Stolichnaya vodka is rebranding to just “Stoli” to distance itself from the Russian hordes invading Ukraine, the spirit-maker has announced.
Although Stoli is the name many Americans have always used to request the beloved adult libation, Stoli Group is officially dropping the chnaya to reflect “the founder’s vehement position on the Putin regime” as well as its employees’ “determination to take action.” The company also hopes the name change will “accurately represent Stoli’s roots in Latvia,” it said in a statement on Friday.
In the statement, Russian-born Stoli Group founder Yuri Shefler said he was exiled from Russia in 2000 for his opposition to Russian President Vladimir Putin.
“Today, we have made the decision to rebrand entirely as the name no longer represents our organization. More than anything, I wish for ‘Stoli’ to represent peace in Europe and solidarity with Ukraine,” Shefler said.

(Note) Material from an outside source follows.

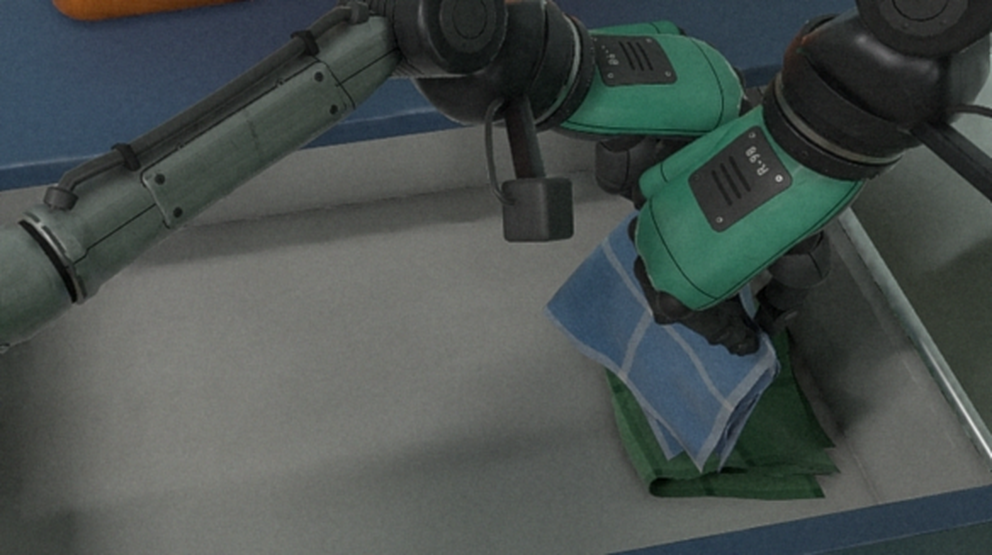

Although Stoli has been produced in Latvia since 2000, the company sought to make that abundantly clear last week when reports began surfacing that drinkers and merchants were fixing to ban what they believed to be Russian vodkas in the U.S. and around the world. Vodka is the top-selling spirit in the U.S., bringing in $7.3 billion a year in revenue, so that’s a lot of liquor some people are mistakingly pouring down the drain.
“As the Founder of SPI Group of companies, I have personally experienced persecution by the Russian authorities and I share the pain of Ukraine and its people,” Shefler said in an earlier statement when stores began removing his spirit from shelves.
However, as DistilleryTrail points out, Russia accounts for just 1.7 percent of all vodka imported to the U.S., according to data from the Distilled Spirits Council of the United States. To ensure that not even Russian ingredients end up in Stoli, the company also says it will “engage exclusively with Slovakian sources to further ensure 100% non-Russian alpha grade spirit.”
Smirnoff brand vodka is also suffering from misdirected anti-Russian sentiment. Although its roots date back to 19th century Russia—and although it shares its name with the greatest of all Russian exports—CNN notes that Smirnoff is actually owned by British spirits corporation Diageo and is produced in Illinois.